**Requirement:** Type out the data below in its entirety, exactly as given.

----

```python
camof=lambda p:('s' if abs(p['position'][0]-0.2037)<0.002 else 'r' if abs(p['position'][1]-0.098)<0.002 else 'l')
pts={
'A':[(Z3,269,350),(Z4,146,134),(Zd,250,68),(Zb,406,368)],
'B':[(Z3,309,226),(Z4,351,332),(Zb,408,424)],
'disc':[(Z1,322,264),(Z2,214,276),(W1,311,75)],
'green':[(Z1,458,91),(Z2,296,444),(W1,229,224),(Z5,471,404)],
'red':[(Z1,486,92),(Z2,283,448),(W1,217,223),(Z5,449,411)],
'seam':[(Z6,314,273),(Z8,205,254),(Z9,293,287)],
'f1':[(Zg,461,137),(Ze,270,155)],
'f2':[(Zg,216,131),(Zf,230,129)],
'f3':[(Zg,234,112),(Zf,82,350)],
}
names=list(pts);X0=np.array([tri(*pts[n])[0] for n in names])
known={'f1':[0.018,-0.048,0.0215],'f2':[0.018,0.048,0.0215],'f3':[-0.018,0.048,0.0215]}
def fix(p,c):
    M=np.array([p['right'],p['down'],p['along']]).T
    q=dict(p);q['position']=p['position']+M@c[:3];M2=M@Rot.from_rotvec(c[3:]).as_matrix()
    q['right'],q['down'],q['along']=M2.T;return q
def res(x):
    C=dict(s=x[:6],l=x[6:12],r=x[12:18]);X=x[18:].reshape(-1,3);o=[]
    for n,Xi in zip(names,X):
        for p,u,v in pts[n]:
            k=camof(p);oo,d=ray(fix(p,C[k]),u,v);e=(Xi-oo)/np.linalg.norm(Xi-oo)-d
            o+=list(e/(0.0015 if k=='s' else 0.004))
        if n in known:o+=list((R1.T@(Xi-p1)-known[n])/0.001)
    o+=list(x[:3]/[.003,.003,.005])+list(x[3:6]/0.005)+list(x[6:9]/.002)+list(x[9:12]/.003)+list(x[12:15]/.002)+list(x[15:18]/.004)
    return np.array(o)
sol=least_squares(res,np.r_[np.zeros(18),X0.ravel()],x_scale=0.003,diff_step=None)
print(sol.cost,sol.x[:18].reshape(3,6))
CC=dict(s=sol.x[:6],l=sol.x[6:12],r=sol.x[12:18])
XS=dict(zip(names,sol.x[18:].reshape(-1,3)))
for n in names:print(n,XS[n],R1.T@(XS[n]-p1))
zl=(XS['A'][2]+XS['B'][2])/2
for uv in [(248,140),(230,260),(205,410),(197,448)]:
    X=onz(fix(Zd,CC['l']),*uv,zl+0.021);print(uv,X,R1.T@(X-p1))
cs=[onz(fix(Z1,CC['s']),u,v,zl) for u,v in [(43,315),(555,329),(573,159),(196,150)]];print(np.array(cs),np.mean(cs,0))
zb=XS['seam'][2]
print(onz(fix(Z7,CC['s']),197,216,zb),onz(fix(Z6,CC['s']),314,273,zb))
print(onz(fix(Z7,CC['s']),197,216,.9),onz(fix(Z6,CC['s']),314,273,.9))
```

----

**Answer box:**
```python
camof=lambda p:('s' if abs(p['position'][0]-0.2037)<0.002 else 'r' if abs(p['position'][1]-0.098)<0.002 else 'l')
pts={
'A':[(Z3,269,350),(Z4,146,134),(Zd,250,68),(Zb,406,368)],
'B':[(Z3,309,226),(Z4,351,332),(Zb,408,424)],
'disc':[(Z1,322,264),(Z2,214,276),(W1,311,75)],
'green':[(Z1,458,91),(Z2,296,444),(W1,229,224),(Z5,471,404)],
'red':[(Z1,486,92),(Z2,283,448),(W1,217,223),(Z5,449,411)],
'seam':[(Z6,314,273),(Z8,205,254),(Z9,293,287)],
'f1':[(Zg,461,137),(Ze,270,155)],
'f2':[(Zg,216,131),(Zf,230,129)],
'f3':[(Zg,234,112),(Zf,82,350)],
}
names=list(pts);X0=np.array([tri(*pts[n])[0] for n in names])
known={'f1':[0.018,-0.048,0.0215],'f2':[0.018,0.048,0.0215],'f3':[-0.018,0.048,0.0215]}
def fix(p,c):
    M=np.array([p['right'],p['down'],p['along']]).T
    q=dict(p);q['position']=p['position']+M@c[:3];M2=M@Rot.from_rotvec(c[3:]).as_matrix()
    q['right'],q['down'],q['along']=M2.T;return q
def res(x):
    C=dict(s=x[:6],l=x[6:12],r=x[12:18]);X=x[18:].reshape(-1,3);o=[]
    for n,Xi in zip(names,X):
        for p,u,v in pts[n]:
            k=camof(p);oo,d=ray(fix(p,C[k]),u,v);e=(Xi-oo)/np.linalg.norm(Xi-oo)-d
            o+=list(e/(0.0015 if k=='s' else 0.004))
        if n in known:o+=list((R1.T@(Xi-p1)-known[n])/0.001)
    o+=list(x[:3]/[.003,.003,.005])+list(x[3:6]/0.005)+list(x[6:9]/.002)+list(x[9:12]/.003)+list(x[12:15]/.002)+list(x[15:18]/.004)
    return np.array(o)
sol=least_squares(res,np.r_[np.zeros(18),X0.ravel()],x_scale=0.003,diff_step=None)
print(sol.cost,sol.x[:18].reshape(3,6))
CC=dict(s=sol.x[:6],l=sol.x[6:12],r=sol.x[12:18])
XS=dict(zip(names,sol.x[18:].reshape(-1,3)))
for n in names:print(n,XS[n],R1.T@(XS[n]-p1))
zl=(XS['A'][2]+XS['B'][2])/2
for uv in [(248,140),(230,260),(205,410),(197,448)]:
    X=onz(fix(Zd,CC['l']),*uv,zl+0.021);print(uv,X,R1.T@(X-p1))
cs=[onz(fix(Z1,CC['s']),u,v,zl) for u,v in [(43,315),(555,329),(573,159),(196,150)]];print(np.array(cs),np.mean(cs,0))
zb=XS['seam'][2]
print(onz(fix(Z7,CC['s']),197,216,zb),onz(fix(Z6,CC['s']),314,273,zb))
print(onz(fix(Z7,CC['s']),197,216,.9),onz(fix(Z6,CC['s']),314,273,.9))
```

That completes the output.